Он мчался по равнине во весь опор, на ходу выхватив из ножен меч и держа его чуть в стороне, так, что лезвие сверкало на новорожденном солнце и слепило глаза. Твердые губы его напряглись и сжались в узкую полоску, брови сдвинулись у переносицы, а в зрачках вспыхнул злобный и радостный огонь. Варвар никогда не был против хорошей драки, особенно если чувствовал себя вполне правым, а эта драка обещала быть жаркой — разбойников он насчитал с десяток, и вроде бы за деревьями мелькали еще чьи-то тени, числом пока неизвестные… Он рыкнул — негромко, дабы не выпустить из себя пыл, который уже согрел сердце и погнал по жилам кровь, и сильнее вонзил пятки в лошадиные горячие бока. Вороной всхрапнул, длинные ноги начали резче рассекать воздух, и…

В этот момент душераздирающий вопль словно стрелой пронзил грудь варвара.

Глава III

Кулем свалился сайгад с буланой кобылки, что по инерции пробежала еще несколько шагов и только потом в растерянности остановилась, оглянулась на незадачливого седока своего.

Туша царедворца недвижимо лежала на шелковом травяном ковре, и к ней, с гиканьем и радостными криками, спешили уже бандиты. Расстояние от них до Кумбара было несколько меньше, чем от варвара до него же, но они перебирали своими ногами, а за Конана этим занимался могучий вороной, так что к бездыханному телу старого приятеля он прибыл первый.

Соскочив на землю, киммериец кинул быстрый взгляд на рану сайгада, из которой торчала стрела, определил ее как незначительную или смертельную — ибо крови видно не было, но и признаков жизни тоже, усмехнулся зло и двинулся навстречу разбойникам. Меч в его полусогнутой руке сверкал уже не весело и свободно, как пару мгновений назад, а угрожающе, яростно — как обычно в последний миг перед битвой.
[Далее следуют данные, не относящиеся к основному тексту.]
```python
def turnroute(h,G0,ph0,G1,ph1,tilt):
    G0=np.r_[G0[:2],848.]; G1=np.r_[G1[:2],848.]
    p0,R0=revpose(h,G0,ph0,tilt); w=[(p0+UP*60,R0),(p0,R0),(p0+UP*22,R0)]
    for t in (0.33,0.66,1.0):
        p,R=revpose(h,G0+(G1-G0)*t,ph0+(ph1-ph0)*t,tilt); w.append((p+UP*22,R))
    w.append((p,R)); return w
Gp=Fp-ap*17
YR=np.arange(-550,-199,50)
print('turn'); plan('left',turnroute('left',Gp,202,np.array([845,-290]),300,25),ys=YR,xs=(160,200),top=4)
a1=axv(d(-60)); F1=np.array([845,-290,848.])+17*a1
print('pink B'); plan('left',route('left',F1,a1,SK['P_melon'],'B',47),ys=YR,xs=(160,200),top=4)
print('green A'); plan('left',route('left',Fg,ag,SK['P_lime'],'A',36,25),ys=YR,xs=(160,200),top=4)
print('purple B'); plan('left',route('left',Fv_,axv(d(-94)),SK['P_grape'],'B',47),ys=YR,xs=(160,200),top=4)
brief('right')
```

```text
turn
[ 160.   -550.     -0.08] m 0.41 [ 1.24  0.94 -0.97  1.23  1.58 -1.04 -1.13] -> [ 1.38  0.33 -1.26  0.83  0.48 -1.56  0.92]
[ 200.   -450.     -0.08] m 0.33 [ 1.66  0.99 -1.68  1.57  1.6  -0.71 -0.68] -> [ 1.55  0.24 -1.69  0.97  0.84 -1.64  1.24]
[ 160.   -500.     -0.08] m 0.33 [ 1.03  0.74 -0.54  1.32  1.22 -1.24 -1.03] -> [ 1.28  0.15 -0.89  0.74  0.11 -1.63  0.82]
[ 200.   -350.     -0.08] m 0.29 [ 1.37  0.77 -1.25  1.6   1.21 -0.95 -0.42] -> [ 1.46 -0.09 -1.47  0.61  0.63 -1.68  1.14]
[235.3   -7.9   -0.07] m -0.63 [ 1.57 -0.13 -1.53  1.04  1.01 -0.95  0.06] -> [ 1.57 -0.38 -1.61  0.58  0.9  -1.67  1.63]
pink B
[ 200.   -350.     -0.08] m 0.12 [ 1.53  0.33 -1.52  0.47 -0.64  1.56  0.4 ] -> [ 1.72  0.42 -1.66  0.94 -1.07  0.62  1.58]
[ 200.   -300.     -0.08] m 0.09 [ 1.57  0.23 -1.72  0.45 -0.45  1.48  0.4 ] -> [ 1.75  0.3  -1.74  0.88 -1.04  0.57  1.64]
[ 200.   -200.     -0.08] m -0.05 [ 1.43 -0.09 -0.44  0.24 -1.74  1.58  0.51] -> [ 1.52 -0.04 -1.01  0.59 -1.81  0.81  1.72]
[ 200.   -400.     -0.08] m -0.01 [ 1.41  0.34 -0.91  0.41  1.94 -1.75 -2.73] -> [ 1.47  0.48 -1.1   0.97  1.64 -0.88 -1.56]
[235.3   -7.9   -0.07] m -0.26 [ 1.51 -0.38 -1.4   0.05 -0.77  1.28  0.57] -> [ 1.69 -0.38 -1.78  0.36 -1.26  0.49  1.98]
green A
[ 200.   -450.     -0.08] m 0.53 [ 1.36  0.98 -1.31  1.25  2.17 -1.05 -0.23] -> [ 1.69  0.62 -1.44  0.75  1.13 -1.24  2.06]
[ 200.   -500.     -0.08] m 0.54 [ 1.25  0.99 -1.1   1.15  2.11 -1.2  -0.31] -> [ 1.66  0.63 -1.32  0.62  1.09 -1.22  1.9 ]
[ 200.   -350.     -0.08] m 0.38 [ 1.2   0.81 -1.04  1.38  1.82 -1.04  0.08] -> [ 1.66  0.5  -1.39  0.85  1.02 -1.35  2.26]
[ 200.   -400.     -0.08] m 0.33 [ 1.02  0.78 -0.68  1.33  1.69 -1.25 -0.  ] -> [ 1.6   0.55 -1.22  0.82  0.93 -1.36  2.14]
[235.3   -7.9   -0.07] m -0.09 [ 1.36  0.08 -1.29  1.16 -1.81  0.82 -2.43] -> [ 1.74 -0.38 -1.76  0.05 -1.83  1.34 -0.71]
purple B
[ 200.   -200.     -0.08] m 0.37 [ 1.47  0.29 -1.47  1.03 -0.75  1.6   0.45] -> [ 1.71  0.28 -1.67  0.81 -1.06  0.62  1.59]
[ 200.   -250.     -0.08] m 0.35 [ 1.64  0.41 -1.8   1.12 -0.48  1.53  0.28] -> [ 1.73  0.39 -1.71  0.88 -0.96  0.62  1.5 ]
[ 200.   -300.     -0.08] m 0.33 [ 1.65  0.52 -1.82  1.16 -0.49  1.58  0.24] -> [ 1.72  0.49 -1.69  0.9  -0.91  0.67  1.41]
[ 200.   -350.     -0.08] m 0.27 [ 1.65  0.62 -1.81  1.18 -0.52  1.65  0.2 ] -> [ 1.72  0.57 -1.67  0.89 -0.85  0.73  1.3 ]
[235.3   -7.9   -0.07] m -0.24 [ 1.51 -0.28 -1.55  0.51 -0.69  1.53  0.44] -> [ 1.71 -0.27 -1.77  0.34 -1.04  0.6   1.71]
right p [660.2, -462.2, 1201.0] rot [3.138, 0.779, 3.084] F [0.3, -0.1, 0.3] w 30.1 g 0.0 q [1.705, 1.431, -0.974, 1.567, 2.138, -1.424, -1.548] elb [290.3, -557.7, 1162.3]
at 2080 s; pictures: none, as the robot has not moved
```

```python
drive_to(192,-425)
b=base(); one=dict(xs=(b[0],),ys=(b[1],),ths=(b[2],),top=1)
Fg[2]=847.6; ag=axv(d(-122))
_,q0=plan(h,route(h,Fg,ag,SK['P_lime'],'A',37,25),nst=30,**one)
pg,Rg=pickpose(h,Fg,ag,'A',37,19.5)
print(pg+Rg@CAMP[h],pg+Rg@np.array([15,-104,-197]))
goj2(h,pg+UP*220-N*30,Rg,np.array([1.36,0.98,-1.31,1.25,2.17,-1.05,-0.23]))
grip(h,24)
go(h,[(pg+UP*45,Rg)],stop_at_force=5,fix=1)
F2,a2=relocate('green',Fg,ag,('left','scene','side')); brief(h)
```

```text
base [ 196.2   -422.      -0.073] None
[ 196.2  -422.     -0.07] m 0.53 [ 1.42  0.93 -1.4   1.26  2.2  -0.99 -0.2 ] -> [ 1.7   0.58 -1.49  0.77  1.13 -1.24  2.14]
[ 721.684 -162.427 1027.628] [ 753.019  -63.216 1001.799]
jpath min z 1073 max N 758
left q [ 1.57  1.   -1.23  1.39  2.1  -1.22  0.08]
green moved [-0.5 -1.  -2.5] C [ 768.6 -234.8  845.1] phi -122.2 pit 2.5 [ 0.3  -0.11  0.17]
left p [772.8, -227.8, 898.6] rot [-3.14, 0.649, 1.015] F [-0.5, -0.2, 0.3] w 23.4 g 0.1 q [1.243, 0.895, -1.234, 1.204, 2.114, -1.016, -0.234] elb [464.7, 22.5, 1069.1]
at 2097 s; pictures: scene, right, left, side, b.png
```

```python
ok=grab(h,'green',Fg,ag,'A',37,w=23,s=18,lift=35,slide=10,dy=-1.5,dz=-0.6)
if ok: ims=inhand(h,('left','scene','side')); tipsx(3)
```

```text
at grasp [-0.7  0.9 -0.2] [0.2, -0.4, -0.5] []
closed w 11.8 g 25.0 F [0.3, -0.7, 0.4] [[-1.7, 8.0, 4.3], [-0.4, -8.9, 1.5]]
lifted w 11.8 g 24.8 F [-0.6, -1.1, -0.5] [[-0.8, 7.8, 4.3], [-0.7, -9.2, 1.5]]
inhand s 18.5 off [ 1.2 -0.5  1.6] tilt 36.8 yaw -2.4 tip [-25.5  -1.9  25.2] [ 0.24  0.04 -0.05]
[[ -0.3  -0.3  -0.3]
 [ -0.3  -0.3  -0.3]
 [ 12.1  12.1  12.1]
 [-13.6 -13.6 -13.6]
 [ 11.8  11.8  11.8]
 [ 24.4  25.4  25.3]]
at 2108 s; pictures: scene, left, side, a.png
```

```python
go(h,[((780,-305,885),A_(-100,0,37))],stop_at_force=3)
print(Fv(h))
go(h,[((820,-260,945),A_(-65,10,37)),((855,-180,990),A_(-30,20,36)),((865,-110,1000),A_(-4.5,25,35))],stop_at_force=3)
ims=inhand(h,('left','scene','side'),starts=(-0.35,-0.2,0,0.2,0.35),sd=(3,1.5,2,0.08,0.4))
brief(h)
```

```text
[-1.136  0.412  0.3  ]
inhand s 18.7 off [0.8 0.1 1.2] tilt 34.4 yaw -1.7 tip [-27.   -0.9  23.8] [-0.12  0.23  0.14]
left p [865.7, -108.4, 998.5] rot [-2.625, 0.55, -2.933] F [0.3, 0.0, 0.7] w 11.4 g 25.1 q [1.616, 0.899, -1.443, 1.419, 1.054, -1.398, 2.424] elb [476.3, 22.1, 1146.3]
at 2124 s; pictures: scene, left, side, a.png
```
Первобытные дикие чувства, клокотавшие в мощной груди варвара, словно передавались мечу и мутными всполохами пробегали по синеватому гладкому лезвию; смерть — он ощущал это кожей — трепетала на самом кончике клинка в ожидании первой жертвы, и Конан знал: ей не придется ждать слишком долго.

Через несколько шагов выяснилось, что бандитов не десяток, а почти вдвое больше. Часть их выползла из-за деревьев, с удовлетворением обнаружив, что противник один, а с досадой — что он вряд ли везет в своем дорожном мешке что-либо ценное, так как вид его был хотя и грозен, но не богат. Заросшие щетиной, озлобленные и голодные, они медленно, молча шли к киммерийцу, по дороге рассеиваясь так, чтобы взять его в круг. Сине-зеленые куртки их — явно дезертиров из малочисленного войска туранского города Шангары — цветом и впрямь напоминали одеяние здешних землепашцев, зато кинжалы, мечи и сабли, зажатые в крепких руках, ничуть не походили на мотыги или лопаты.